Como hijo de Eolo, a Frederick Carlton Lewis la historia, el tiempo y el viento le situaron en el selecto grupo de mejores atletas de todos los tiempos. Entre 1981 y 1991, nadie atravesó la barrera física de la leyenda a mayor velocidad que él y, aquel que lo consiguió fue cazado recurriendo a sustancias dopantes. Sus padres dirigían un club local de atletismo que se convirtió en el túnel del viento para las aerodinámicas líneas físicas de un pequeño que también tuvo inquietudes artísticas. Carl cursó ballet y estudió música, pero acabó desarrollando el don que el Dios del viento había depositado en su genética de atleta. La genética de la familia Lewis, la de su madre, Evelyn, que compitió en Helsinki 1952 en 80 metros vallas, su hermano Cleve, que jugó al fútbol, su otro hermano Mackie, récord de Alabama en 200 yardas, y su hermana Carol, saltadora de longitud. Todos deportistas, pero ninguno como Carl, que desde aquellos trece años en los que comenzó volar, creció portentosamente subido en la vehemente y afilada lengua ventosa de su huracanada leyenda.
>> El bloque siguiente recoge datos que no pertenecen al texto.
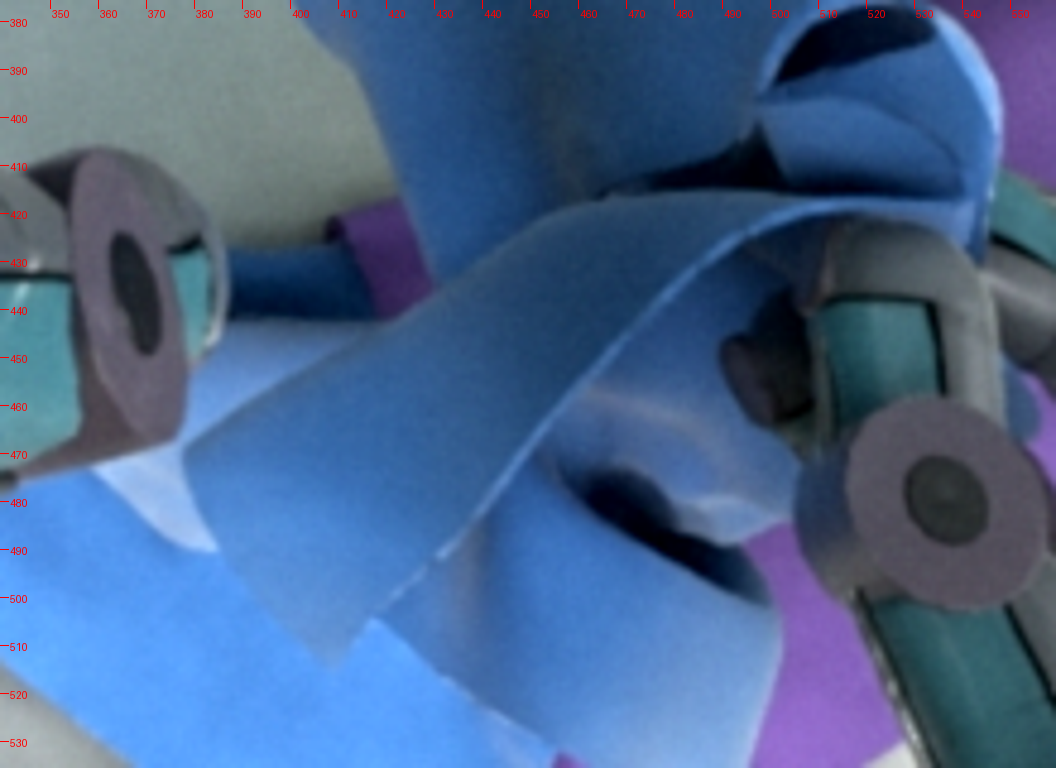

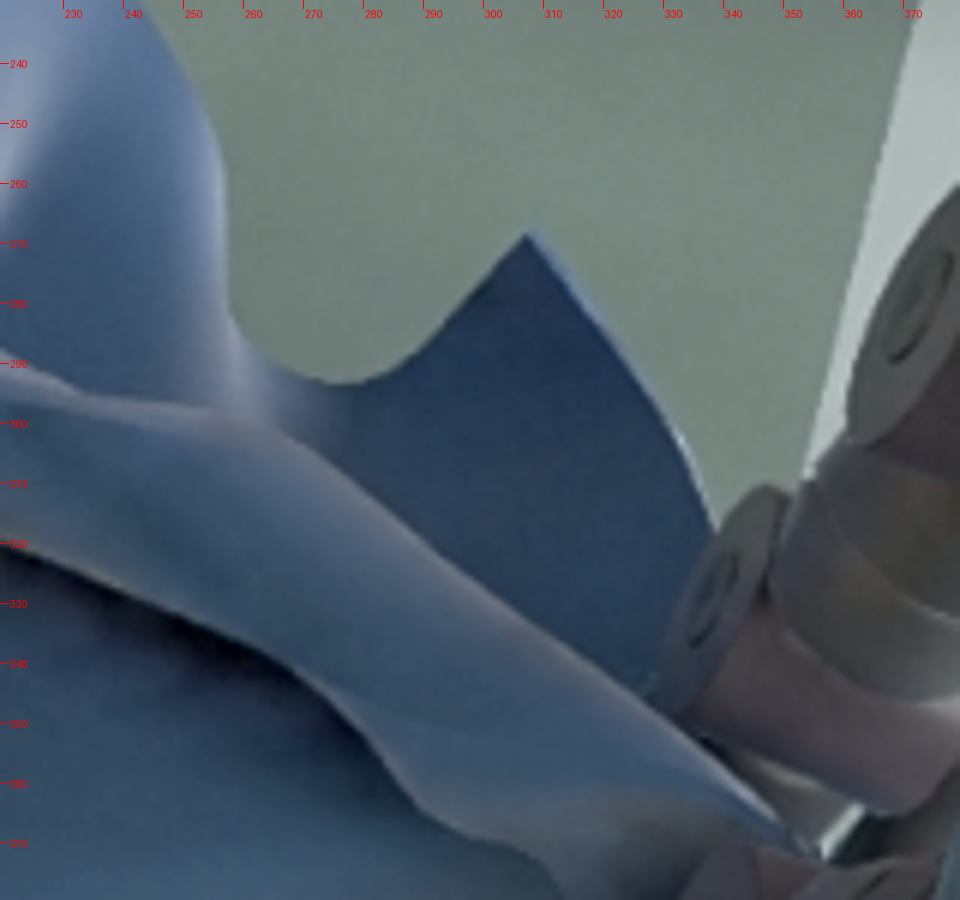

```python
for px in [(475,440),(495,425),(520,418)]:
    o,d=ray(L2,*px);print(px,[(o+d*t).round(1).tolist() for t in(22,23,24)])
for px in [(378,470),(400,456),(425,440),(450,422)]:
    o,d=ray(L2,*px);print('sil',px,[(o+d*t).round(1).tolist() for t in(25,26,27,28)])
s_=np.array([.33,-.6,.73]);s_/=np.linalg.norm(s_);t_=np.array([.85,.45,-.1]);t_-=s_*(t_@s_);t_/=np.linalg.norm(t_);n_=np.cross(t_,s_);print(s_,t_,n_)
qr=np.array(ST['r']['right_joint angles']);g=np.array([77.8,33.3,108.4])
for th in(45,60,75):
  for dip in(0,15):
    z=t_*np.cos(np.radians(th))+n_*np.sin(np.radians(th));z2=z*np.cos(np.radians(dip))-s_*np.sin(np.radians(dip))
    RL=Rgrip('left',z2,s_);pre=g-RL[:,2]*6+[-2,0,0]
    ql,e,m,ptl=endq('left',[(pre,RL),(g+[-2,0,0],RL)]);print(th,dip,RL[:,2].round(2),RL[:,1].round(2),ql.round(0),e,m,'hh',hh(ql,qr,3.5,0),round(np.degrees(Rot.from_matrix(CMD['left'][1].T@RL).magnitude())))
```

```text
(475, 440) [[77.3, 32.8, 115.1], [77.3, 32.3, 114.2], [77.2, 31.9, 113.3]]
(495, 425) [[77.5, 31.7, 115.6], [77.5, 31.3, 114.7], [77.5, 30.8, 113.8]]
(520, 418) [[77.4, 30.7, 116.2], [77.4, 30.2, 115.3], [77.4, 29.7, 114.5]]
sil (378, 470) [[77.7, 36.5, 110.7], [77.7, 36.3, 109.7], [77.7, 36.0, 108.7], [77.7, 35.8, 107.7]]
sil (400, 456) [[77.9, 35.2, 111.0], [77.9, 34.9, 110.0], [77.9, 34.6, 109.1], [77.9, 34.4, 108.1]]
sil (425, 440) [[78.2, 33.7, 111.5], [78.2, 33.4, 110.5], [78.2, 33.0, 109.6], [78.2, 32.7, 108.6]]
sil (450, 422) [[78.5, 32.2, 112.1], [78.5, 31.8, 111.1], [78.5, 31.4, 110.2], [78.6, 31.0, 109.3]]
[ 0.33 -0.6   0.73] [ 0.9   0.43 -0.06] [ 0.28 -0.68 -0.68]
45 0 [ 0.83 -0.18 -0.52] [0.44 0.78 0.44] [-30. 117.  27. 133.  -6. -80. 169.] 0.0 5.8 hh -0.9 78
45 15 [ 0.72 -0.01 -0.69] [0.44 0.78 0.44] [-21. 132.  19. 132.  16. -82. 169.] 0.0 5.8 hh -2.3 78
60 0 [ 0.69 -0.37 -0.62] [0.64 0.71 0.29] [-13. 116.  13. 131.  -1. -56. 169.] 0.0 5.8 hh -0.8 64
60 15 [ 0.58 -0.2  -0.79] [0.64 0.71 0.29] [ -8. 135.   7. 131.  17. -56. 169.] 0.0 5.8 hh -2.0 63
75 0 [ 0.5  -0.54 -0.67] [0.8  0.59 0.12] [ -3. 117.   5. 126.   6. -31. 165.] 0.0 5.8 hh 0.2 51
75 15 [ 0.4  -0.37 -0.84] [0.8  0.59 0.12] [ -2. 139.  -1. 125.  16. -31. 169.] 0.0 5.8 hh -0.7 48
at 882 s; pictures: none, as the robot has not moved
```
Nacido un 1 de julio de 1961 en Birmingham (Alabama) EE. UU., una niñez repleta de sacrificios y pequeñas competencias consigo mismo, le llevaron a saltar cada vez más para conseguir la preciada beca de estudios en la Universidad de Houston. Y es que Carl Lewis, tal y como marcan sus inicios en el atletismo, siempre se consideró a sí mismo como un saltador de longitud, cuya técnica de tres y medio marcó la perfección de la modalidad. Siempre sintió mayor atracción y seguridad en el salto que en la carrera, en la que acabó consolidando su condición de auténtico mito del atletismo, deporte en el que marcó un antes y un después a su llegada. Para Lewis la velocidad era una disciplina extra, Carl siempre tuvo como referente e ídolo de infancia a Jesse Owens, hijo también del viento y Alabama, al que tuvo la oportunidad de conocer y que como él consiguió la hazaña de colgarse a su cuello cuatro medallas de oro en unas Olimpiadas.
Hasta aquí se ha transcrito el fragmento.